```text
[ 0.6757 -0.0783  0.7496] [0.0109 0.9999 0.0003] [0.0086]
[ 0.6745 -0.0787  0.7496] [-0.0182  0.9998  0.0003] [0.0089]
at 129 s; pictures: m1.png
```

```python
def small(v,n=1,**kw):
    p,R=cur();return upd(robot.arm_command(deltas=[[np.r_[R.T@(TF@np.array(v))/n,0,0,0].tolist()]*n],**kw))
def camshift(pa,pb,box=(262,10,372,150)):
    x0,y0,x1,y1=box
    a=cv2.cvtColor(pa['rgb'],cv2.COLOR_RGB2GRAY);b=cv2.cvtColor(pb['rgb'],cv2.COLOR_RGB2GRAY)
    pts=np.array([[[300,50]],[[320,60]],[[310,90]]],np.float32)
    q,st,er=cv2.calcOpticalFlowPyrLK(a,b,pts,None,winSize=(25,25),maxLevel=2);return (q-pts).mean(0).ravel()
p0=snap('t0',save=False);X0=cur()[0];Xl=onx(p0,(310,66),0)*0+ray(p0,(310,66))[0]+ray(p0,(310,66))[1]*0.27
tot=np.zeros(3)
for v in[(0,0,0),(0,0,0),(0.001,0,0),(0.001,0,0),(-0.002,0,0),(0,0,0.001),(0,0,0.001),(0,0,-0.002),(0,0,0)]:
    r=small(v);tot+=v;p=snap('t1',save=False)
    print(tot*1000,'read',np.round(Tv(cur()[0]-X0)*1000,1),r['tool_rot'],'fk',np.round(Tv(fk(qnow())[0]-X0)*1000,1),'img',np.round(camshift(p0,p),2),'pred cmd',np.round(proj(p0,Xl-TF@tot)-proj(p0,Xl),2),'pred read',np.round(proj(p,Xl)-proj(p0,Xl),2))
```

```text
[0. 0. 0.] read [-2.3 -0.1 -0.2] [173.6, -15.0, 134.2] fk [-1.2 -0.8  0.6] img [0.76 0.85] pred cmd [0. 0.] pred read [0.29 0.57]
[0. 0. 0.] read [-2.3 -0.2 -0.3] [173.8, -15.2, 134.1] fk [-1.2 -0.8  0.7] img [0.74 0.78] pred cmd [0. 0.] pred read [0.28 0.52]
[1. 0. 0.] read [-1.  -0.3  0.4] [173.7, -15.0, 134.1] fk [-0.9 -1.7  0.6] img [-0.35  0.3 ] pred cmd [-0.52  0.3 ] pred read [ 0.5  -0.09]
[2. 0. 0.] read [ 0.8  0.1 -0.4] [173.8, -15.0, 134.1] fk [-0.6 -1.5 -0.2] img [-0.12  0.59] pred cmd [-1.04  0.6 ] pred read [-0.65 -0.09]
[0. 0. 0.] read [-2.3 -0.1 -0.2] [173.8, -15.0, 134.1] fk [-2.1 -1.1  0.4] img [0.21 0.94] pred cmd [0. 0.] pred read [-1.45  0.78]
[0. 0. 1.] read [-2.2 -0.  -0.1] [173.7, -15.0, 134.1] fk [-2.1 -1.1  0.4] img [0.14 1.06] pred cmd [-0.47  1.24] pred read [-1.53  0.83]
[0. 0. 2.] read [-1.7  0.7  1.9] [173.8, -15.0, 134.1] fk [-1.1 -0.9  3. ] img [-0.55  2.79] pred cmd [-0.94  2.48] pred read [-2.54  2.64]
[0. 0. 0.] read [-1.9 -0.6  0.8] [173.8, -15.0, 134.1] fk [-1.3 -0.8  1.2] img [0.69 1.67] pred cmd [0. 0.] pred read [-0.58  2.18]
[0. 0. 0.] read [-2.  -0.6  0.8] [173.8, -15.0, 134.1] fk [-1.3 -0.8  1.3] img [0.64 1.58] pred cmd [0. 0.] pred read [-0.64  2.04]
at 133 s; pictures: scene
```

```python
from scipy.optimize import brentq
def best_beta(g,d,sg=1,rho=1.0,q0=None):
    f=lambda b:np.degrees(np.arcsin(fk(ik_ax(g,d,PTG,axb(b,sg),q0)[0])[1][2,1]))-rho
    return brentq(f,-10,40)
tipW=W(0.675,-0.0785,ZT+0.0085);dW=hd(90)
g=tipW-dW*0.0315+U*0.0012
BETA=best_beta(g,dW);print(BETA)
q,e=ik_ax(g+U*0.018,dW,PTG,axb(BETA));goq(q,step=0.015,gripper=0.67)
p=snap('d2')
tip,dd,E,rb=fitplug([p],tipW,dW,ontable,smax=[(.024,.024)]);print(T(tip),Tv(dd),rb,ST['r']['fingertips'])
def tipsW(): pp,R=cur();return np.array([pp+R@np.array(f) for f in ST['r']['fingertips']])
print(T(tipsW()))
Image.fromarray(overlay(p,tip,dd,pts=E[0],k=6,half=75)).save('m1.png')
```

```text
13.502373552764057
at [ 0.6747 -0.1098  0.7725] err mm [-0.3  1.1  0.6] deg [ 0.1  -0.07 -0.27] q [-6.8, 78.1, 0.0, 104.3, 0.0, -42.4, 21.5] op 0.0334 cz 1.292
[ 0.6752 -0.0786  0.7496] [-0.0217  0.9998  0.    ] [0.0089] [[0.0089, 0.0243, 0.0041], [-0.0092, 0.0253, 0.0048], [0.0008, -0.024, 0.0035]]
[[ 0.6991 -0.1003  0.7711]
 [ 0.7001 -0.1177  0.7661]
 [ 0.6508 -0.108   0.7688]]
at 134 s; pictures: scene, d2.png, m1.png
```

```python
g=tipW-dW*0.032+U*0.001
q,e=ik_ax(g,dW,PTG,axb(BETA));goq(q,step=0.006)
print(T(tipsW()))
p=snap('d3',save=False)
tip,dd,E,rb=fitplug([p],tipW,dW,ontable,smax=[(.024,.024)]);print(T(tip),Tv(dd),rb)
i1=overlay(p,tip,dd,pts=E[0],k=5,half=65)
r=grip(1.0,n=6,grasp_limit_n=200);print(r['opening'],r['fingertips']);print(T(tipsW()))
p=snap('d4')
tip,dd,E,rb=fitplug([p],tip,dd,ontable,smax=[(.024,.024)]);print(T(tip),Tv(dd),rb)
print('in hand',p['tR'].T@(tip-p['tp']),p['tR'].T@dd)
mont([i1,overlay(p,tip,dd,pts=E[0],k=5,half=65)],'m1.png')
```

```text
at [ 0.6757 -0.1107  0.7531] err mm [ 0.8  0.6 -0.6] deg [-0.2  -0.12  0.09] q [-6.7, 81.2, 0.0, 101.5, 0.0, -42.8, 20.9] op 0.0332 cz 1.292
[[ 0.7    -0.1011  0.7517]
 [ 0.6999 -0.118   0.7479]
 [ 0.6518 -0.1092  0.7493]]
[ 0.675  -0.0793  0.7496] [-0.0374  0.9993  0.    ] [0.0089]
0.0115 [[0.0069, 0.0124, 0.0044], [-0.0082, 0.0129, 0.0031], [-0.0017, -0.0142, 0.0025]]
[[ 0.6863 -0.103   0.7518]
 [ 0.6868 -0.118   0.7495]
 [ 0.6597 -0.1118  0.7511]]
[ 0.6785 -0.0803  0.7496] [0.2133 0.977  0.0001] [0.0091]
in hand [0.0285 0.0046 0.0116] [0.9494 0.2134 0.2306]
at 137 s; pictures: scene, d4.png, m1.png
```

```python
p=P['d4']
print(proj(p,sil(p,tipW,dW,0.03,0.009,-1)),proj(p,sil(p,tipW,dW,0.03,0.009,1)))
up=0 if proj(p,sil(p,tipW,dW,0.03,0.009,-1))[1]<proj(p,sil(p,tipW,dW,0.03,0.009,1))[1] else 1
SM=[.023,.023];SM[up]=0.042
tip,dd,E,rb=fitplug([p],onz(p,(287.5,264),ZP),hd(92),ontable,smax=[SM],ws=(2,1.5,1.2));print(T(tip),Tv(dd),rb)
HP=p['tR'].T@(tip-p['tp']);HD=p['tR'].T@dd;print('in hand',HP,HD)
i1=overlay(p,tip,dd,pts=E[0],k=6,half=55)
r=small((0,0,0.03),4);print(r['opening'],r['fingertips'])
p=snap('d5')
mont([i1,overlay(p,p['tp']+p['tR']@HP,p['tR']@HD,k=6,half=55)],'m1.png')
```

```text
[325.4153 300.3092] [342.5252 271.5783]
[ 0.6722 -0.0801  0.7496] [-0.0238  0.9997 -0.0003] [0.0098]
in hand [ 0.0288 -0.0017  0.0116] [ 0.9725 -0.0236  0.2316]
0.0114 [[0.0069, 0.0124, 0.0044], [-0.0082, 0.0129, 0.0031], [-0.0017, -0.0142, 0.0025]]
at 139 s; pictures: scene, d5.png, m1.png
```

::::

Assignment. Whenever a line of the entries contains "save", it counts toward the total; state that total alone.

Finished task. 4